In September 2015, Normantas signed a long-term contract with Lietuvos rytas Vilnius of the Lithuanian Basketball League (LKL) and was subsequently loaned to BC Perlas-MRU of the National Basketball League (NKL). In his first season with the team, he averaged 10.4 points, 2.8 rebounds, 3.0 assists and 1.8 steals per game. In the 2016–17 season, his production increased to 15.3 points, 3.7 rebounds, 4.1 assists and 2.1 steals per game.

On 22 December 2017, Normantas was loaned to Nevėžis Kėdainiai of the LKL. He spent the 2018–19 season with Rytas, though was never much of a rotation player and was released after the season.

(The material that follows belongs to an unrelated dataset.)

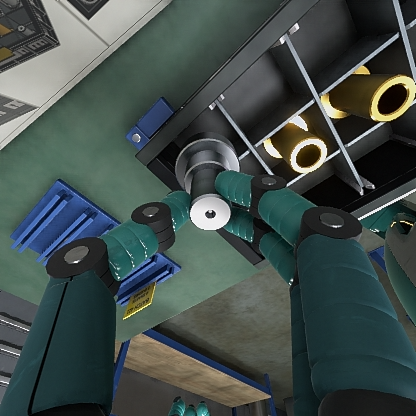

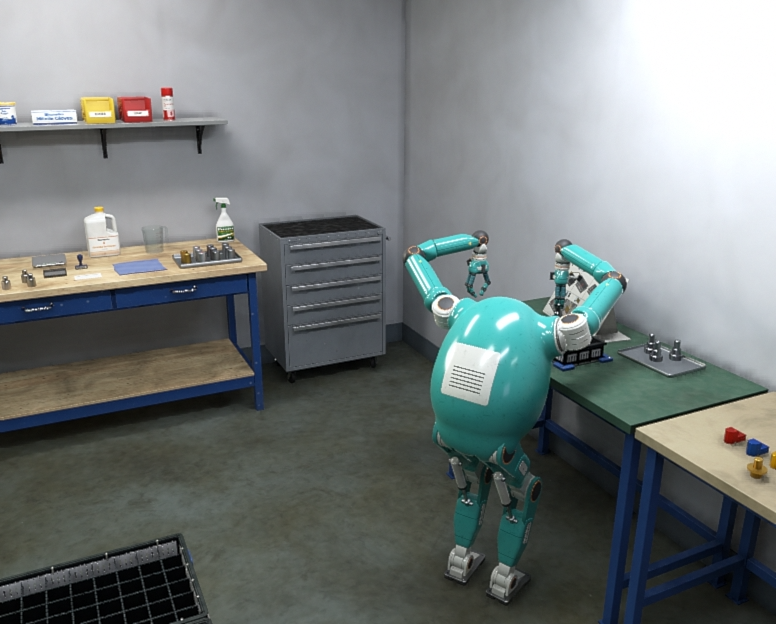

On 28 August 2019, Normantas signed with Lietkabelis Panevėžys of the LKL. On 16 June 2020, his contract was extended for an additional year. In 47 games played for Lietkabelis in the 2020–21 season (in the LKL and the EuroCup), Normantas averaged 12.2 points, 2.5 rebounds, 3.3 assists and 1.6 steals per game.

On 15 July 2021, Normantas returned to Rytas Vilnius, signing a two-year contract.

In July 2025, Margiris Normantas decided to start his career abroad, and signed contract with Bilbao Basket team, which competes in the highest tier of Spain basketball, Liga ACB.